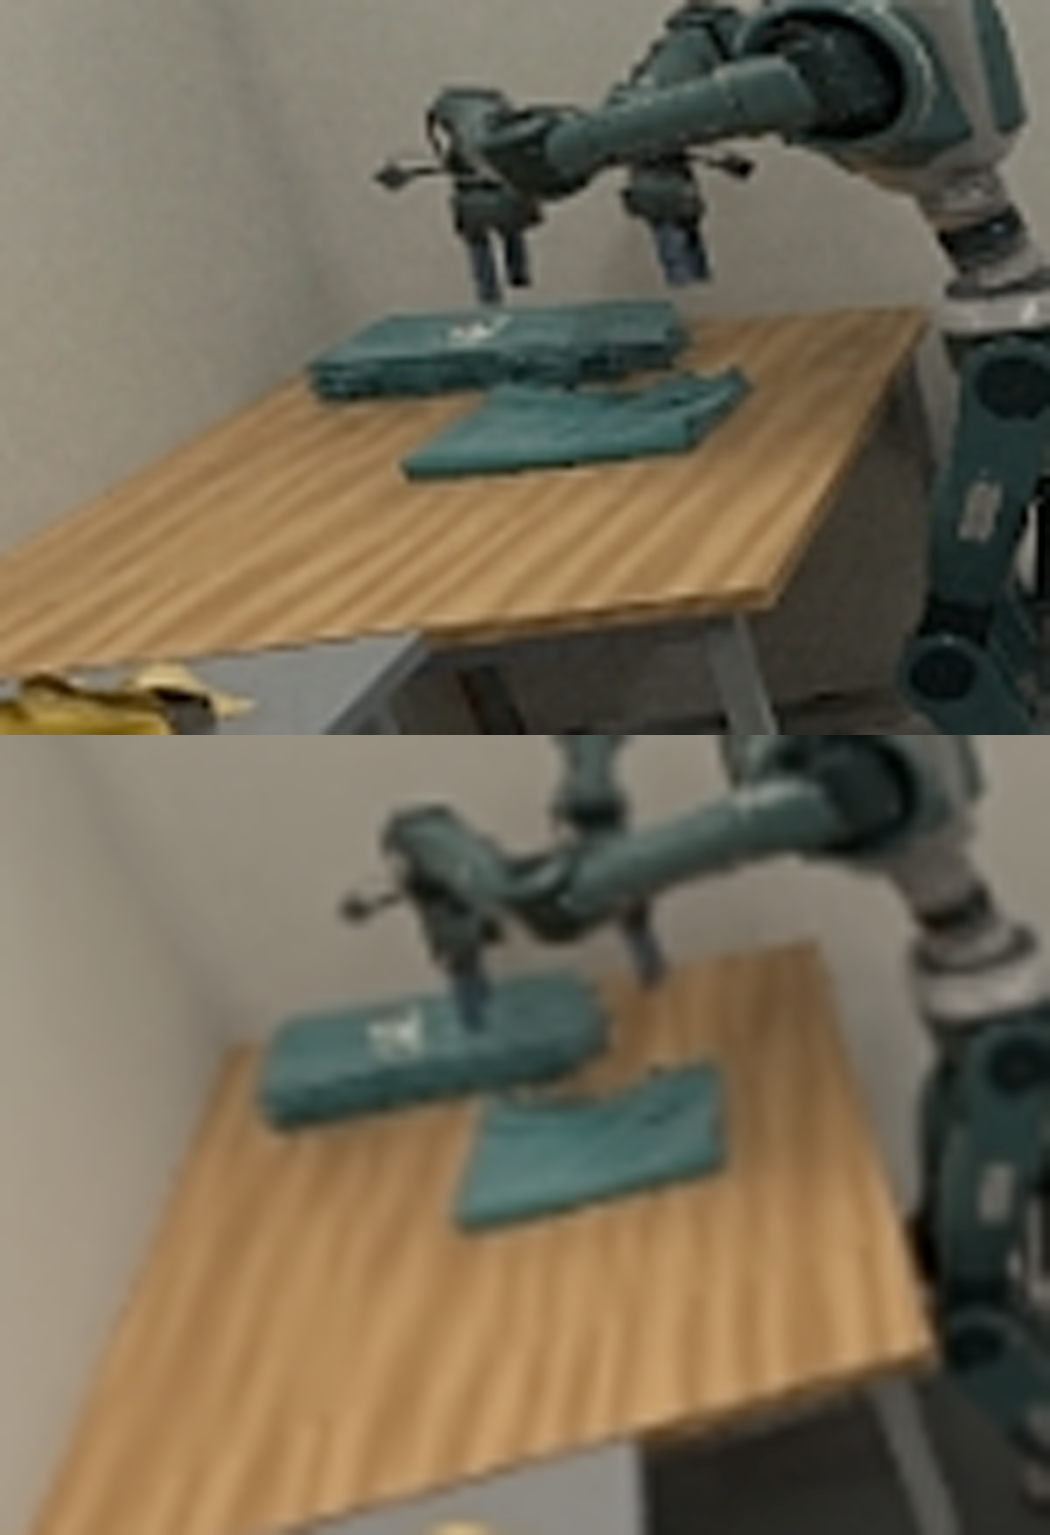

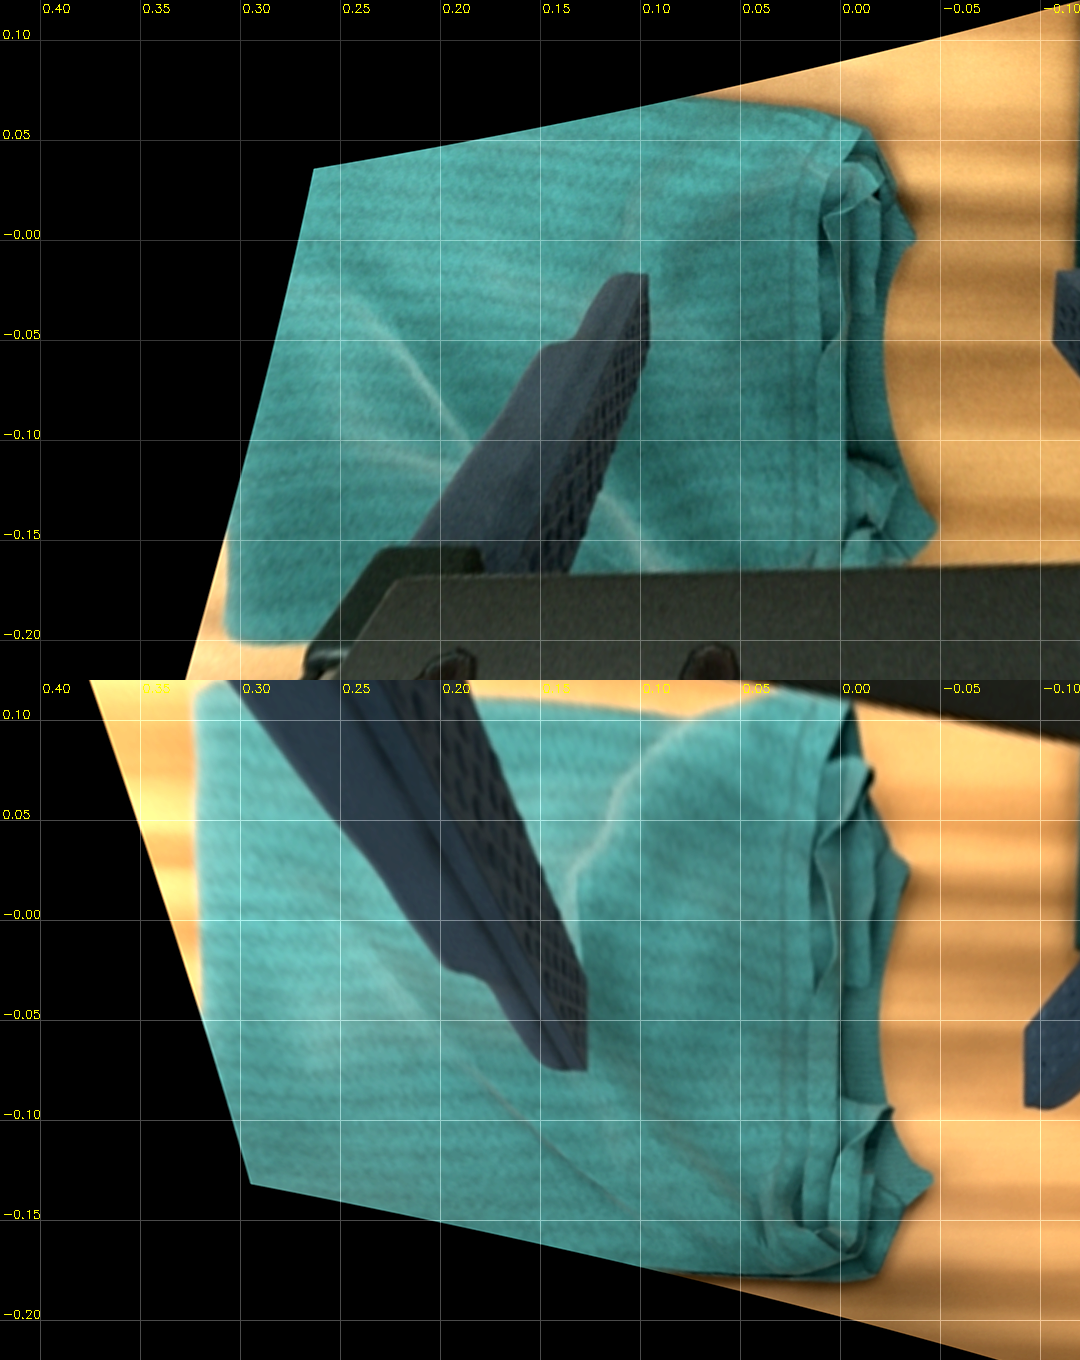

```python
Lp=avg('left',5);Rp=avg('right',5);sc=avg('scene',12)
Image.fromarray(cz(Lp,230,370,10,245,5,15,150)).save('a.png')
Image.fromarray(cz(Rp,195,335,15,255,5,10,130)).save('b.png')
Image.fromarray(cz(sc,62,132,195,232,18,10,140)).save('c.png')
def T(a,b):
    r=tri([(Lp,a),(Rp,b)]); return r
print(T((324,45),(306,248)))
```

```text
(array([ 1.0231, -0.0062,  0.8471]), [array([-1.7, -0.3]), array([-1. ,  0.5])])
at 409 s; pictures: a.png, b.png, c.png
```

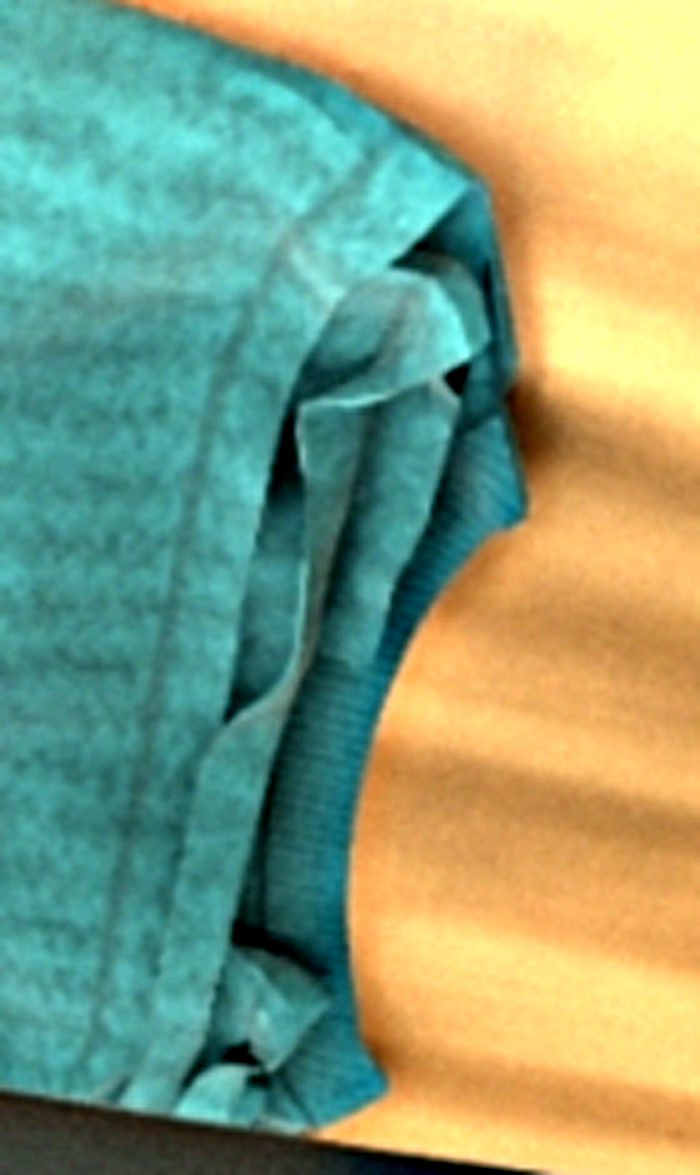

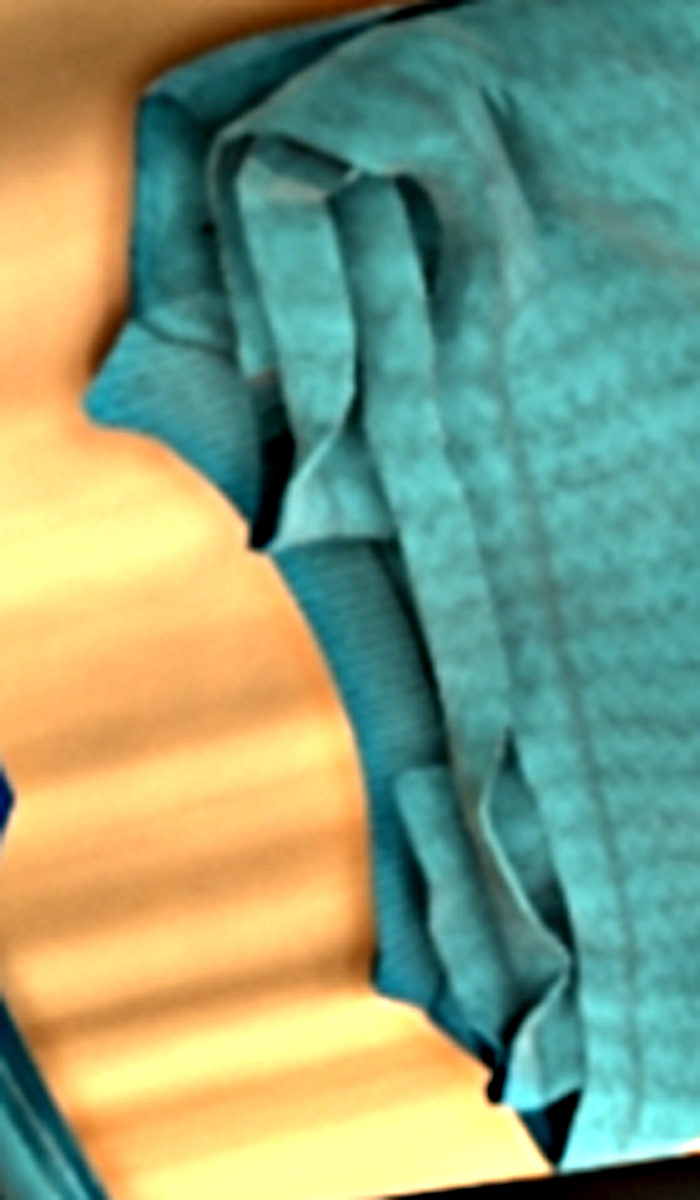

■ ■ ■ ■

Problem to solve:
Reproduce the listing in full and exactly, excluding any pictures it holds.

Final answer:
```python
Lp=avg('left',5);Rp=avg('right',5);sc=avg('scene',12)
Image.fromarray(cz(Lp,230,370,10,245,5,15,150)).save('a.png')
Image.fromarray(cz(Rp,195,335,15,255,5,10,130)).save('b.png')
Image.fromarray(cz(sc,62,132,195,232,18,10,140)).save('c.png')
def T(a,b):
    r=tri([(Lp,a),(Rp,b)]); return r
print(T((324,45),(306,248)))
```

```text
(array([ 1.0231, -0.0062,  0.8471]), [array([-1.7, -0.3]), array([-1. ,  0.5])])
at 409 s; pictures: a.png, b.png, c.png
```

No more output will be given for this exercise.